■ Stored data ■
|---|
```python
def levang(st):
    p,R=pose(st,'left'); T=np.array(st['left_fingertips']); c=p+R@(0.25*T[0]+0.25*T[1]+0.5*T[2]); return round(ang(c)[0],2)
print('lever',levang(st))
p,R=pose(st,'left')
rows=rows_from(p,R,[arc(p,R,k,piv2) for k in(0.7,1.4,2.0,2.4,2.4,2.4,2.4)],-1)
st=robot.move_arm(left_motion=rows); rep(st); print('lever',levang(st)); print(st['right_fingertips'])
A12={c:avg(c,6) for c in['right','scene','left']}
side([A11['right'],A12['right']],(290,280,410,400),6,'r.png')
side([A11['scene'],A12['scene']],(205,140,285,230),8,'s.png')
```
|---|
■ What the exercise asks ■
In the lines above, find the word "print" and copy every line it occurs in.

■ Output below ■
print('lever',levang(st))
st=robot.move_arm(left_motion=rows); rep(st); print('lever',levang(st)); print(st['right_fingertips'])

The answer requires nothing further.